HEALTH CARE

Resistance to reform is not fully considered

The Affordable Care Act has nothing to do with saving or not saving for retirement, nor does it have anything to do with irresponsible spending on home loans, or especially on senseless wars. It has to do with pooling health risks in order to bring health care costs down for everyone.

While it is a pay-it-forward kind of system, it is not entirely the burden of the young ("One generation bearing the financial burdens of another," Letter of the Day, Sept. 21).

A healthy young man like the letter writer will pay much less in premium than will a moderately healthy 60-year-old like me. His premium may be even less if he qualifies for subsidies, and he will actually have health insurance that covers routine care, mental health care and catastrophic events.

What people seem to forget is that they, or someone they love, may be the next person who is just two days away from a cancer diagnosis, or 10 pounds away from getting diabetes, or five miles away from a serious car accident. Those are not age-related events. We all need insurance these days, since the medical costs for treating those events are out of reach for almost all Americans.

The ACA seeks to provide better health care for more Americans at a lower cost. Whether or not it is successful depends on everyone getting on board and helping to make it work.

JAN ODEGARD, St. Paul

• • •

I'm not sure if state Sens. Michelle Benson and Sean Nienow simply don't understand MNsure or if they are deliberately trying to mislead people ("Are you worried about MNsure? We sure are," Sept. 21).

The alarm that "not a single dollar" has yet gone toward medication for seniors is completely misplaced. MNsure isn't for seniors; Medicare policies won't be sold through MNsure or any of the other "Obamacare" exchanges. Further, coverage purchased through the new exchange doesn't begin until Jan. 1, 2014 — so it's also hardly an outrage that "checkups for kids and preventive care for women" haven't yet been paid for.

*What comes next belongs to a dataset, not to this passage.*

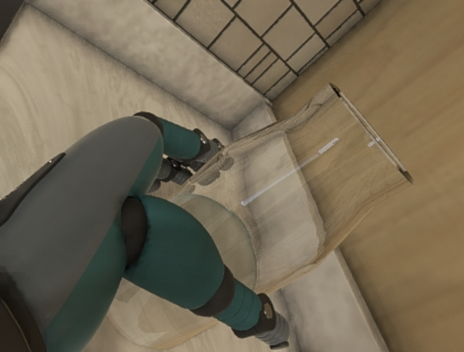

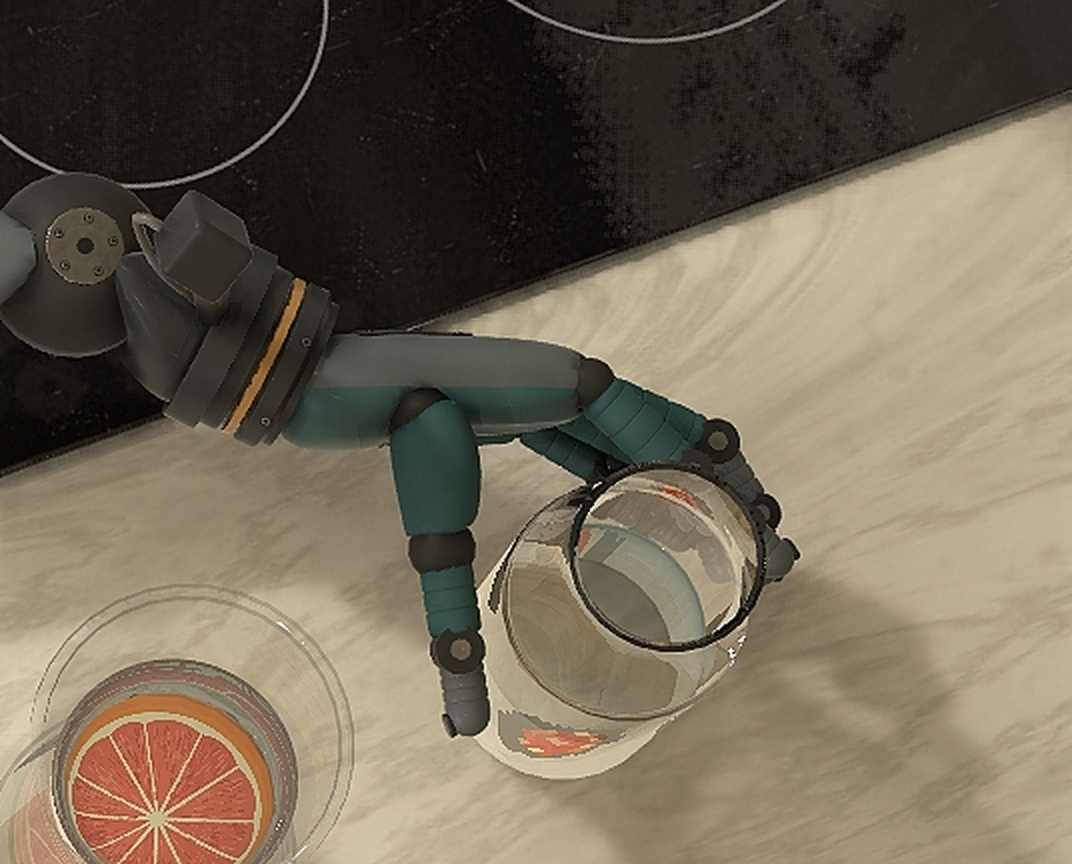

As for the security concerns: An employee — since fired — attached the wrong file to an e-mail. That's absolutely a serious concern. However, it was not a breach of the MNsure website. No consumer data was released, and the data did not pass through the site that consumers will use to compare and purchase insurance.

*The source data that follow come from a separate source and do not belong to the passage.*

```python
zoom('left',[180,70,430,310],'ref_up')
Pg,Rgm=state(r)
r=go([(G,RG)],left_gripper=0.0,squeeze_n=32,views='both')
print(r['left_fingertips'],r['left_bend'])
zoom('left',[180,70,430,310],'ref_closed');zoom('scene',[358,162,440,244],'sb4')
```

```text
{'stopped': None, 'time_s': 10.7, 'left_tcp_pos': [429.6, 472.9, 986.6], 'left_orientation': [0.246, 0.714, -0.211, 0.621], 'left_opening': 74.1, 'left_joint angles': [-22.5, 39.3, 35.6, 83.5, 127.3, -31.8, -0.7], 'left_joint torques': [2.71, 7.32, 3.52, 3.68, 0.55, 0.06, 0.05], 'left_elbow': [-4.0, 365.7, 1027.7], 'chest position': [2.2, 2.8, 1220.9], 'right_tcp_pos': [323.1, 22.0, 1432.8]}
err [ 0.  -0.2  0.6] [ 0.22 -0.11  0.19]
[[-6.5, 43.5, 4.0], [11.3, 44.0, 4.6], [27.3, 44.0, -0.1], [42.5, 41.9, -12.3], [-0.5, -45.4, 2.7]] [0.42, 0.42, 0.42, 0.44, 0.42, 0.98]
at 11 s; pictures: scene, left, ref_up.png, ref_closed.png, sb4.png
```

CARLA ANDERSON, Bloomington

• • •

FEDERAL STALEMATE

Debating the burden of a shutdown

My husband and I have been anticipating a long-planned Amtrak trip to Glacier National Park, but with the uncertainty of a possible government shutdown, we've had to rethink those plans.

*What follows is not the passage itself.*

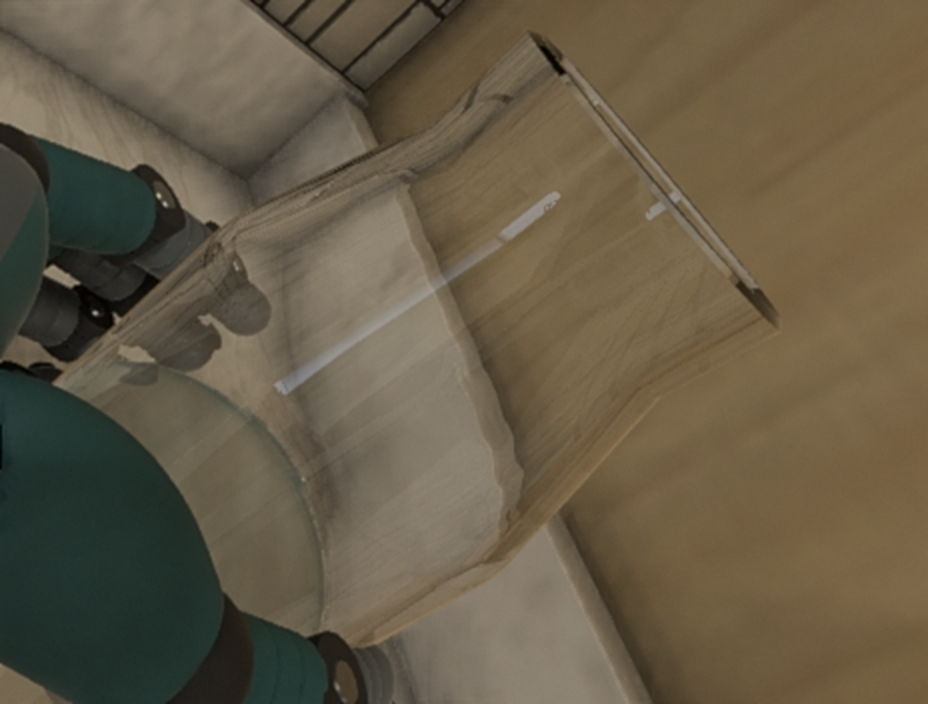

If the government closes, Amtrak might not run. If the government closes, Glacier National Park will be closed. Worried, I called the Amtrak reservation number to inquire about cancellation penalties.

As I was talking with the pleasant gentleman who answered, it occurred to me that, to this man, this is about more than a ruined trip; it may mean no paycheck.

he car rental and hotel we are booked for will have one less customer during their slower season. The park rangers will be furloughed. The train attendants, conductor and engineers may not be able to make their mortgage payments.

My husband and I can always travel another time, but these people are innocent pawns in a selfish partisan showdown.

JODY KOCI, Burnsville

• • •

Fear and money. Those are two major components of our current political system.

Not reason or facts. And journalism fails us by utilizing press-release reporting that never delves into a story, but takes at face value what politicians say.

Take the looming government shutdown. Wailing is at a fever pitch over the terrible consequences when government "closes its doors."

Well, in the last shutdown in 1995-96, critical government operations continued, and when it was all over, Congress granted back pay to those who had to stay home, meaning that government employees didn't lose a dime.

Can we end this endless cycle of misinformation, bombastic rhetoric and media manipulation?

Yes, by public financing of elections that would allow intelligent, reasonable and principled candidates to ask for our votes.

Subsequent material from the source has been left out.